Di Kota Pahlawan, “Tunjungan Fashion Week” sempat digelar di kawasan Jalan Tunjungan pada Minggu malam kemarin. Sayang, kegiatan itu langsung mendapat protes para pengguna jalan. Dianggap mengganggu kenyamanan dalam berlalu lintas. Sedihnya, Satpol PP langsung bersikap tegas dan membubarkan kegiatan itu. Terkesan, Pemkot Surabaya tidak memberikan ruang untuk anak muda dalam berkiprah, berkreasi.
Memang, ada rasa kecewa dengan sikap tegas pemkot tersebut. Namun, keesokannya Wali Kota Eri Cahyadi langsung buka suara. Ia beralasan, pembubaran itu bukan berarti tidak mendukung. Tetapi lebih kepada soal kenyamanan bersama. Yakni, kenyamanan pengguna jalan, dan aktivitas yang tidak menimbulkan kemacetan. “Jadi, ini bukan masalah tidak pro atau pro terhadap kreasi seni di Surabaya,” tandasnya.
Ia beralasan, sebenarnya kegiatan itu bisa dilakukan di saat Car Free Day atau di ruang terbuka hijau lainnya yang ada di Kota Pahlawan.
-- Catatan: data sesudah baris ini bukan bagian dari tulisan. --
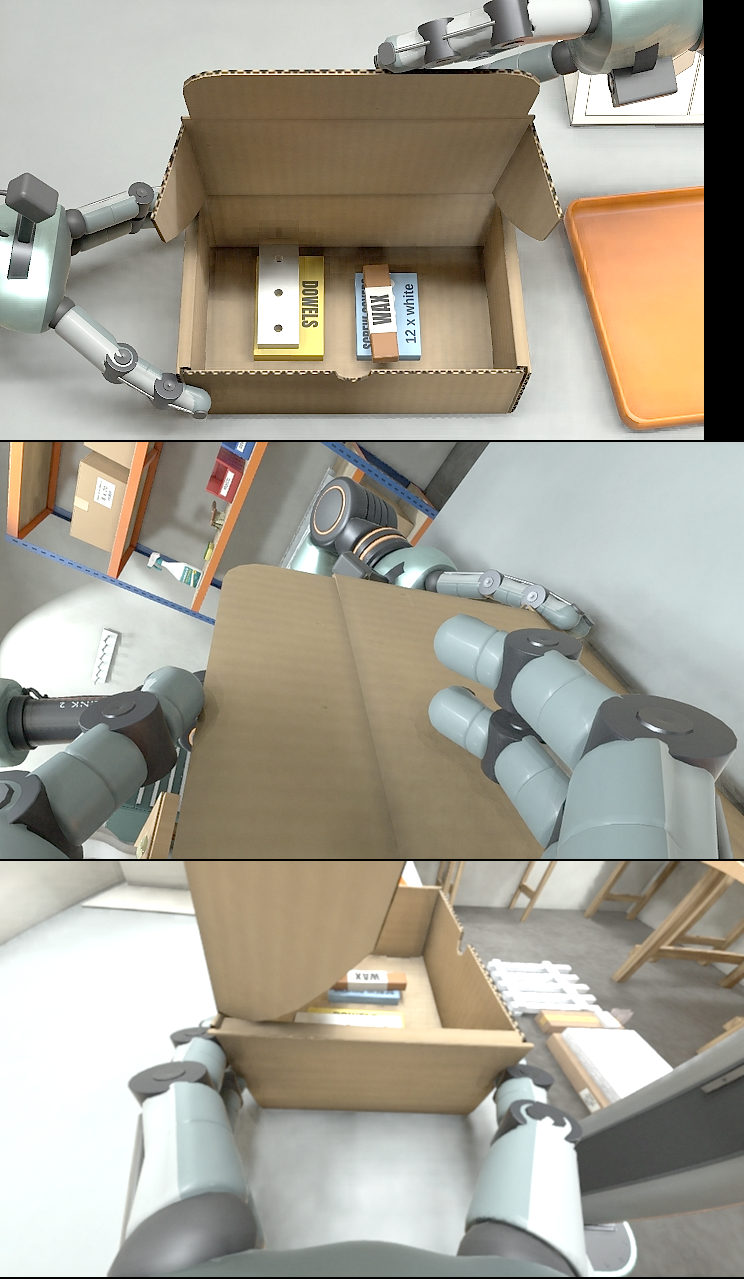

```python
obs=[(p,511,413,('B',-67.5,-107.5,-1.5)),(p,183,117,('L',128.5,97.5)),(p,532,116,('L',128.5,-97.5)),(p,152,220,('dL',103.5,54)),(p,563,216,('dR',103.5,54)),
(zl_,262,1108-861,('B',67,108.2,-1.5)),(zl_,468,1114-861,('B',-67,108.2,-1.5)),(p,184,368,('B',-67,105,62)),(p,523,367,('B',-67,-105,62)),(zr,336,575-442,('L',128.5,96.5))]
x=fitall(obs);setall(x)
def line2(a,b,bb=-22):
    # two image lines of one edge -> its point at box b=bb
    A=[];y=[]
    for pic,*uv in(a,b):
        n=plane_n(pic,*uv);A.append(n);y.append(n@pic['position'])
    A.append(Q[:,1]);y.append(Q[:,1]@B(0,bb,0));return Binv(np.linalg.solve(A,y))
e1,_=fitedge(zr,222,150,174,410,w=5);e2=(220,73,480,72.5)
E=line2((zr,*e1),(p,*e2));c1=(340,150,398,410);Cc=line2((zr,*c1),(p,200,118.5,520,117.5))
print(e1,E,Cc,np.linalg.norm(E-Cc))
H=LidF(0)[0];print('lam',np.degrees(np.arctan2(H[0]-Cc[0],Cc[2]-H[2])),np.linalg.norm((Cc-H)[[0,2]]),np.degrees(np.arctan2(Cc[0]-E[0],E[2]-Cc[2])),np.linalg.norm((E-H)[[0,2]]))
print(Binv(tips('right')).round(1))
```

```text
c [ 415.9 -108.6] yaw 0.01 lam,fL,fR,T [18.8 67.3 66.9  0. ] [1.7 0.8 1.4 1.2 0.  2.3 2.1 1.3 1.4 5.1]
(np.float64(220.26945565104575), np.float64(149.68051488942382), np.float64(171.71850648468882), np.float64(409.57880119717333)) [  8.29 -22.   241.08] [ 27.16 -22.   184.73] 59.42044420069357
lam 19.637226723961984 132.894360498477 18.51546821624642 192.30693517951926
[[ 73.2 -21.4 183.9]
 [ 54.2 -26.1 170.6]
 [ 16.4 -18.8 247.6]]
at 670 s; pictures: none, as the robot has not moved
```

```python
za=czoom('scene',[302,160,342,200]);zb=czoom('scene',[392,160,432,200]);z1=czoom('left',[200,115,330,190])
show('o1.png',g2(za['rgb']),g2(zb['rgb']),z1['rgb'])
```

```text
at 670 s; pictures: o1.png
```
Atau, di ruang-ruang publik non jalan raya.
“Bisa digelar di Balai Pemuda dan berbagai ruang terbuka hijau, dengan tetap menjaga kebersihan dan tidak merusak taman. Atau di pejalan kaki dengan konsep terjadwal dan tidak merusak, agar dapat diatur, tidak mengurangi kenyamanan masyarakat luas,” tandasnya.
Dengan demikian, Eri meyakini, bahwa kreasi semacam ini tidak akan menimbulkan kemacetan.
“Soal konsep outfitnya, silakan berkreasi. Namun, harus tetap menginspirasi, ojok pating pecotot (tidak rapi) dan sing gak karu-karuan (tidak pantas), juga harus mencerminkan karakter khas arek Suroboyo,” tegasnya.